Мой энтузиазм достиг высшего предела, когда я наконец увидел дорогой Монпарнас и «Ротонду». Я почувствовал себя вновь в родном гнезде. Зачем было мечтать, тосковать, скитаться, чтобы вернуться вновь к круглому столику с горкой блюдечек? Но здесь я ощутил с особенной силой невозвратимую потерю. Как могу я без Учителя осмыслить эту рюмку, город, жизнь? Вместо стройной картины предо мной мелькали яркие точки пуантилистов, создавая иллюзию видения.
Милый Париж был все тем же. Огни кафе и реклам реяли, как верные маяки, эажигаемые неослабевающей рукой сторожа. Текли рубиновые и изумрудные аперитивы; депутаты, героически напрягаясь, сбрасывали кабинеты министров; поэты писали безукоризненные стихи о грудях и бедрах; в маленьких журнальчиках отчаянные революционеры раз в неделю громили, впрочем, малочувствительное к этому правительство; и чиновники сберегательных касс вносили в бережно обернутые книжки новые путеводные нули.

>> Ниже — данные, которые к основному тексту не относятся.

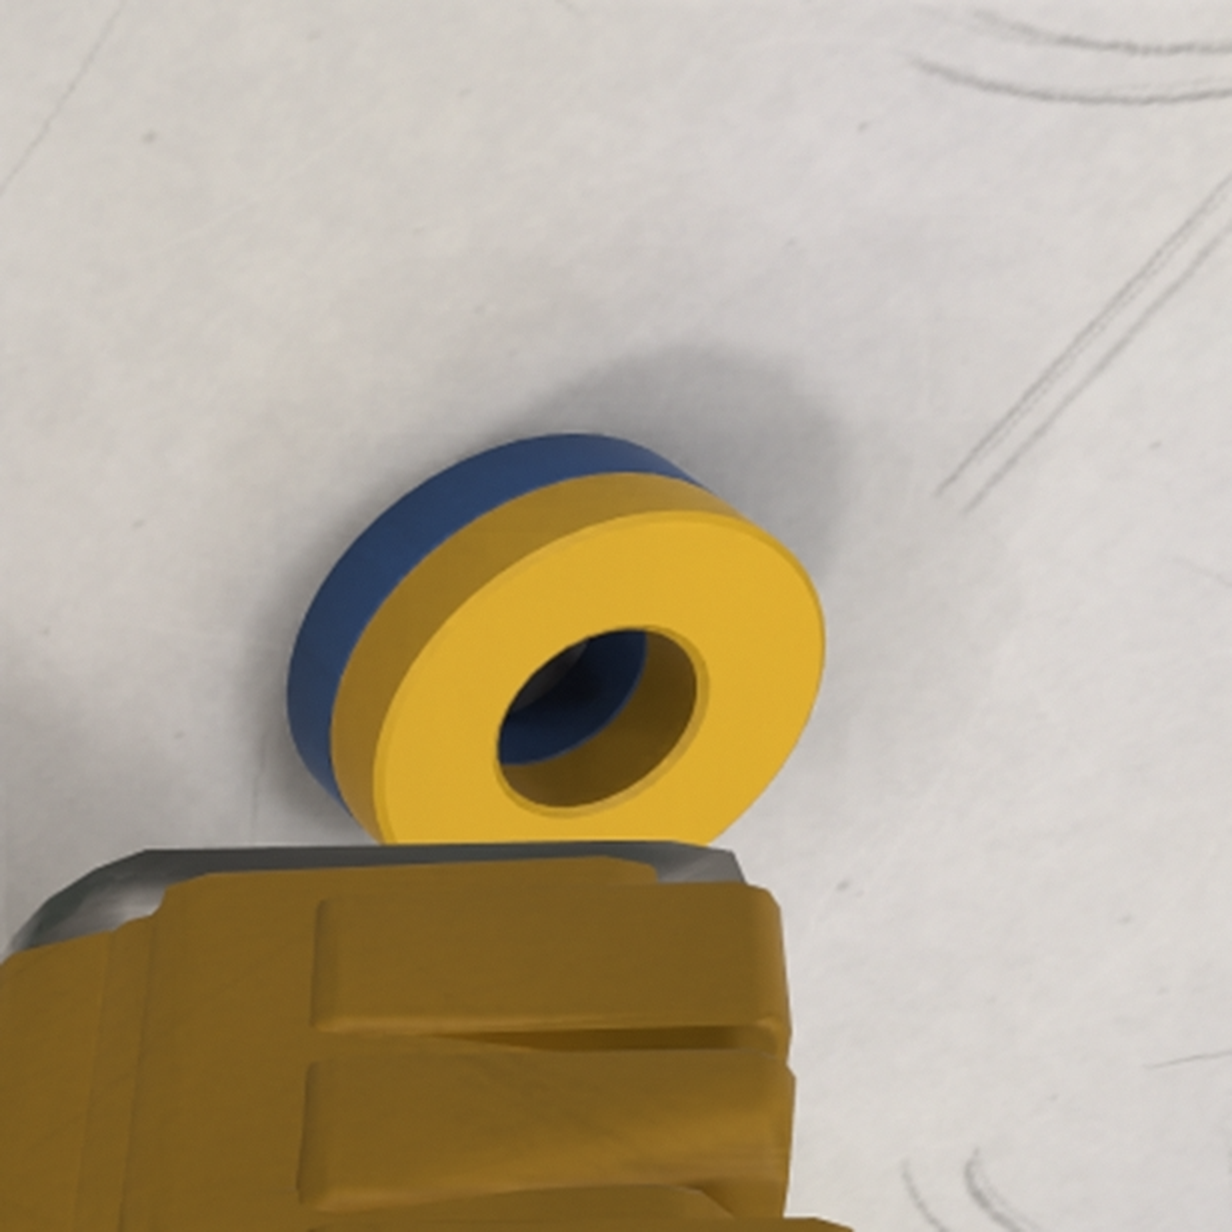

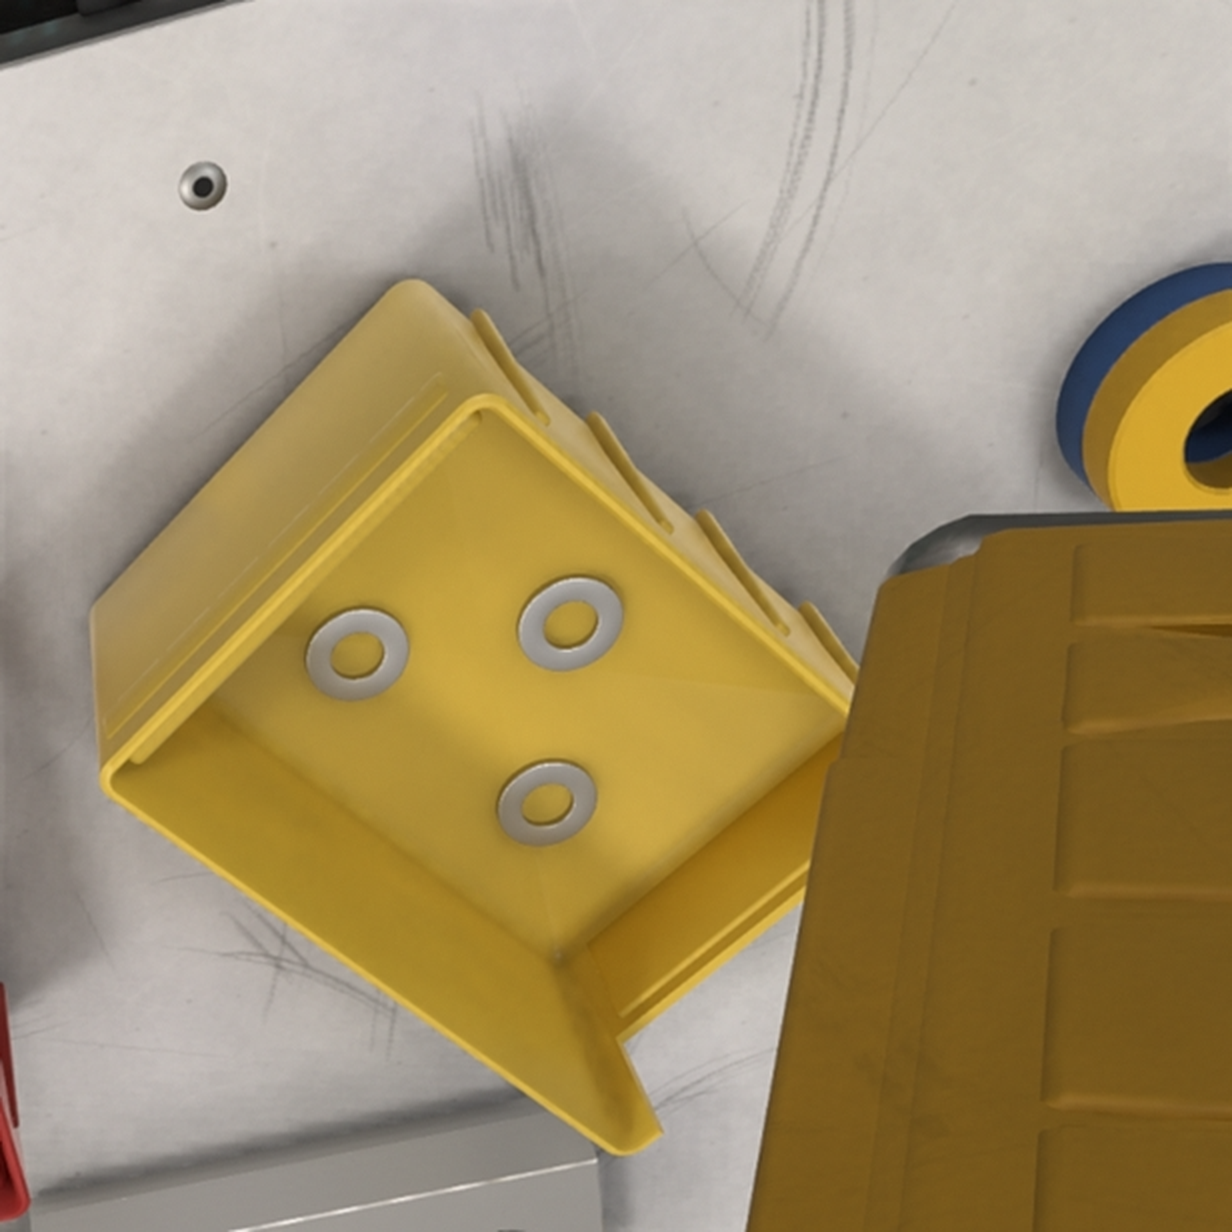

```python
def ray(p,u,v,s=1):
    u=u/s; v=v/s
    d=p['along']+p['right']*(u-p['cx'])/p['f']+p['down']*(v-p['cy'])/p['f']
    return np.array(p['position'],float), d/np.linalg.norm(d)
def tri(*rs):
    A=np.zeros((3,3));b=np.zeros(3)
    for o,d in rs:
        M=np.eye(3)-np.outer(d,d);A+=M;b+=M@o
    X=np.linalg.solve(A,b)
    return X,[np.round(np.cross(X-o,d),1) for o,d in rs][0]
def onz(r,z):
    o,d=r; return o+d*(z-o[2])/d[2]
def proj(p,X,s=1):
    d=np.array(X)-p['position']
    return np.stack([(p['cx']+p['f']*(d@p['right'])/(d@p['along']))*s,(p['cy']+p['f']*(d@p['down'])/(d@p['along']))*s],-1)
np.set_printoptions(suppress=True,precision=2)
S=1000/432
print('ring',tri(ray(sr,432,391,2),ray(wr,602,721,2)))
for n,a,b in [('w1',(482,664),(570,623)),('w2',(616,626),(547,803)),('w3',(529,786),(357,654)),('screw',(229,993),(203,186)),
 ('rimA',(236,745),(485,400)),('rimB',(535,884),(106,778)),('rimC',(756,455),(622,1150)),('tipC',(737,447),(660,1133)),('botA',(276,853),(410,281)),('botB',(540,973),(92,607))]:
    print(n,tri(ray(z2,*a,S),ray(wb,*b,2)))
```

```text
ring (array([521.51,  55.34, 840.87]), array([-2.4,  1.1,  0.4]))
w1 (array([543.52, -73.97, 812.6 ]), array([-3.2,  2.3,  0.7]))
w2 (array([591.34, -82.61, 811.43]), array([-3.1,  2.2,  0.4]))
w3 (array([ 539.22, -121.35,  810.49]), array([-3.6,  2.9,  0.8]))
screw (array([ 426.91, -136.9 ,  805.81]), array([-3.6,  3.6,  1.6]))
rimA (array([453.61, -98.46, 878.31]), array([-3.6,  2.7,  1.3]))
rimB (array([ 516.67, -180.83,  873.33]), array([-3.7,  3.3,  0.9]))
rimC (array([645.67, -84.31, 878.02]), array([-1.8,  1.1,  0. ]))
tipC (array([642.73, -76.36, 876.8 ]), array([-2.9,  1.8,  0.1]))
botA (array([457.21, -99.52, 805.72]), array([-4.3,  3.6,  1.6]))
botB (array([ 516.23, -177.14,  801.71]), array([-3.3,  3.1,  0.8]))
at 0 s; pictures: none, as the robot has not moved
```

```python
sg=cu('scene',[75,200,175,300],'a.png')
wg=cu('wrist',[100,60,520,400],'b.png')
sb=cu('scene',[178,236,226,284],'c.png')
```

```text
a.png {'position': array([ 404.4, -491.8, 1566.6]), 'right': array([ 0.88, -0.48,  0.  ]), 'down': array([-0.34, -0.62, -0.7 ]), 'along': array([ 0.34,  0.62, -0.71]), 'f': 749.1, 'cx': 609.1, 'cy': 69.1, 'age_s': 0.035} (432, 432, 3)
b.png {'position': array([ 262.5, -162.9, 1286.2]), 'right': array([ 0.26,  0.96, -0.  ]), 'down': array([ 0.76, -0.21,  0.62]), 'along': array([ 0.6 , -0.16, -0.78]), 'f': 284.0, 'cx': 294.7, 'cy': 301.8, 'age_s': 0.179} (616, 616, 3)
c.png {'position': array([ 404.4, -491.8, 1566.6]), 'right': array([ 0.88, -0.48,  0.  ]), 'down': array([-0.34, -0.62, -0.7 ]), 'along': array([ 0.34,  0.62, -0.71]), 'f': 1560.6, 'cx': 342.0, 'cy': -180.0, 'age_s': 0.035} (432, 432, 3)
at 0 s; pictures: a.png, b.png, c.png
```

Но появилось и много нового – мужчины щеголяли костюмами в талью, с грудями и задами, свойственными скорее другому полу, что объяснялось модой на любовь, несколько отличную. от общепринятой. В кабаре и в салонах танцевали новый танец фокстрот, основанный на ассоциативных раскачиваниях. Наконец, газеты открыли неизвестный в былое время, весьма увлекательный спорт конкурсы маршалов.
Через несколько дней после моего приезда я был совершенно ошеломлен зрелищем, воистину прекрасным. Было объявлено состязание между двумя знаменитыми боксерами – французом и англичанином. Париж, а за ним все города Европы и Америки, затаив дыхание, ждали исхода. Я отправился с Алексеем Спиридоновичем поглядеть этот великий поединок. На арену вышли два очень здоровых, больших человека. Все замерли, понимая, что сейчас решаются судьбы мира.

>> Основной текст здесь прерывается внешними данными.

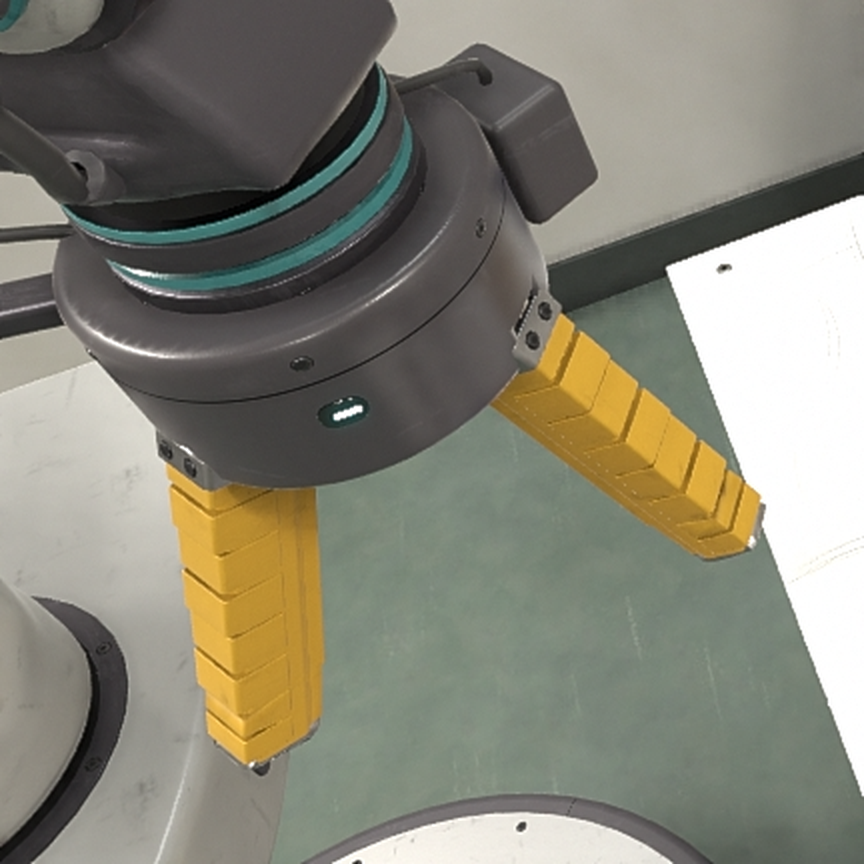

Сначала англичанин, раскачавшись, ударяет со всей силой француза по лицу. Он выбил зуб и окровавил его… Алексей Спиридонович стонет: «Господи, что же они делают! Лицо! Лик! Подобье божье!.. Не могу!..» Начитавшись Толстого, бедняга перестал понимать красоту войны, государственной мощи, искусства, бокса – словом, всего, чем человек отличается от какого-нибудь барана. Я не спорю с ним, увлеченный борьбой. Удары сыплются один за другим. О каждом из них радиостанция немедленно сообщает всему миру. На площадях Лондона и Нью-Йорка пред гигантскими экранами стоят толпы, обсуждая вес и значение кулака, выбившего зуб. Заключаются пари. На пароходе «Тюрбания» в Тихом океане пассажиры толпятся у приемника, взволнованные тем, что француз получил уже второй удар в подбородок. Я знаю, что нахожусь сейчас в центре вселенной. Но вот француз, собравшись с силами, со всей силой ударяет англичанина в нос. Кровь бьет. Громадный детина падает наземь. Нокаут. «Вив ля Франс! «Я выбегаю на площадь. Какое ликование! Зажжена иллюминация. Над Парижем летают три самолета, разбрасывая бюллетени победы. Трубят трубы, женщины кидают цветы. Вот истинный праздник национального самолюбия, справедливо удовлетворенного!
Вечер бокса после всех восторгов, испытанных мною в предшествующие дни, окончательно оглушил меня. Я потерял душевное спокойствие, бредил, безумствовал, готов был каждую минуту упасть на мостовую, целуя древние, седые камни. Тогда неизвестные мне друзья решили спасти меня. Кто бы они ни были – я знаю, что чувство любви и человечеству, к русской поэзии, ко мне руководило ими, и я буду вспоминать этих таинственных благодетелей, пока человеку дано жить и помнить. Они поняли, что я слаб телом и духом, что мне нужен покой, чистый воздух, и предложили мне немедленно переехать в иные края.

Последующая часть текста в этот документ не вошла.